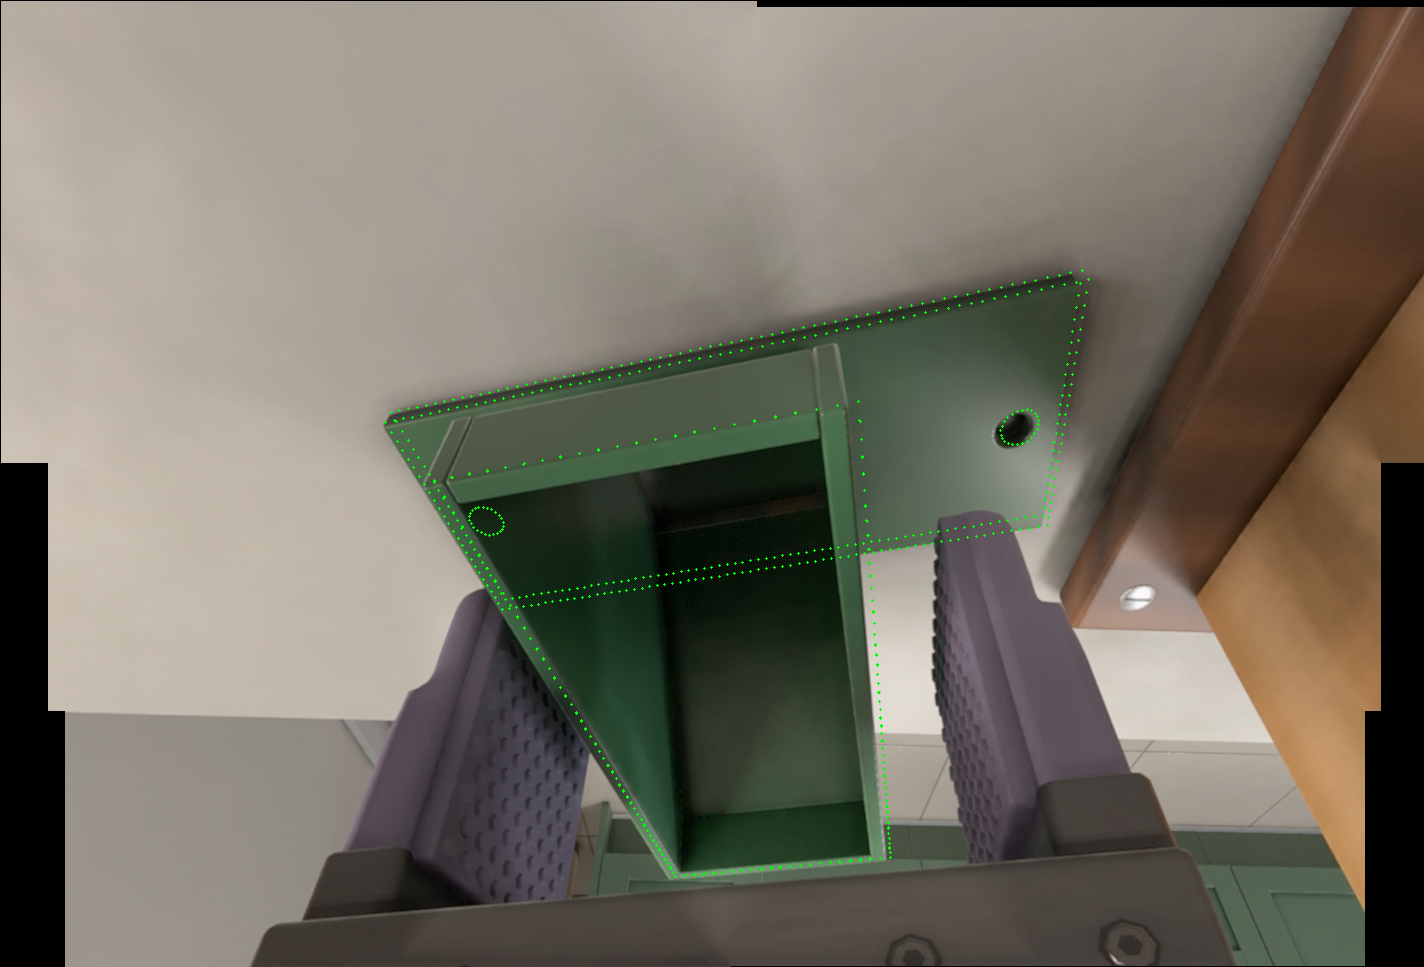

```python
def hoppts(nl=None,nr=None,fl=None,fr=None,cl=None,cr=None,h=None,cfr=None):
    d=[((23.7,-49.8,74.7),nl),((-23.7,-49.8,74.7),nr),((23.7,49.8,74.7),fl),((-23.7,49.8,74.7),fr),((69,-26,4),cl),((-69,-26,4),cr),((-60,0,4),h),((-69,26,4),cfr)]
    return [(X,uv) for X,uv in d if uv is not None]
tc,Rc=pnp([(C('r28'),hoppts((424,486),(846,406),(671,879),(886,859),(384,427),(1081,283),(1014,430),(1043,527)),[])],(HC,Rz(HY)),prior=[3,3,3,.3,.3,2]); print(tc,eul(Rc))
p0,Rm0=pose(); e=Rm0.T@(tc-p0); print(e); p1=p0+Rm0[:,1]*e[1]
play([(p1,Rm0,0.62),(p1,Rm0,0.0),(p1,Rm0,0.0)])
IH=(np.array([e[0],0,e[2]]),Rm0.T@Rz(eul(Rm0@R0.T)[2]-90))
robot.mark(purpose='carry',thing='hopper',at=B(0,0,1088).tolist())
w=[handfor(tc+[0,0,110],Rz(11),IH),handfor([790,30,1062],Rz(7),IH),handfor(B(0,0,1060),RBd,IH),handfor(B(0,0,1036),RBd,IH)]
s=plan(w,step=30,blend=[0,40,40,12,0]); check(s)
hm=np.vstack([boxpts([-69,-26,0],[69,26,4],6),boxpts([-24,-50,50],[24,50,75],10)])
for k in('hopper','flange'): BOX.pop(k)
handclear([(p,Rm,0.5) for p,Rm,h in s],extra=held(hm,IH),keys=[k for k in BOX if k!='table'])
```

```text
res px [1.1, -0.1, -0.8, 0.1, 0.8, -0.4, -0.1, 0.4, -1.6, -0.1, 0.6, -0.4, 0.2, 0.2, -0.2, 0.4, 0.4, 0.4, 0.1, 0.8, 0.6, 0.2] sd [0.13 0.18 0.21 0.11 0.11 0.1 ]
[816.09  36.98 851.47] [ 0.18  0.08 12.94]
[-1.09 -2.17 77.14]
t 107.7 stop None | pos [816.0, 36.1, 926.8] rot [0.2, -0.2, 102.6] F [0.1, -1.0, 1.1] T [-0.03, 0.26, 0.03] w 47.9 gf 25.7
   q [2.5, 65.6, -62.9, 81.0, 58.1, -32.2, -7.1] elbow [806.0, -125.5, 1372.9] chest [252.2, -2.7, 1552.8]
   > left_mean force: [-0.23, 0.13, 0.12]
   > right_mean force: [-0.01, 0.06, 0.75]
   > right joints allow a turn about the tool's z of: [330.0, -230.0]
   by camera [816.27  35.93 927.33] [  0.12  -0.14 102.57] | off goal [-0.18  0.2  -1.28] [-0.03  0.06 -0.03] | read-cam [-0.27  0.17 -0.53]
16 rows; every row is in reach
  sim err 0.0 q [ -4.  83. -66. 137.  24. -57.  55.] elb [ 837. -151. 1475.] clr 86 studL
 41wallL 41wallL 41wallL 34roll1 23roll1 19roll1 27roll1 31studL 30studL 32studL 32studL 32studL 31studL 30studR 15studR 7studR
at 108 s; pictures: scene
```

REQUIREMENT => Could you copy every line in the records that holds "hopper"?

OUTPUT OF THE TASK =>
robot.mark(purpose='carry',thing='hopper',at=B(0,0,1088).tolist())
for k in('hopper','flange'): BOX.pop(k)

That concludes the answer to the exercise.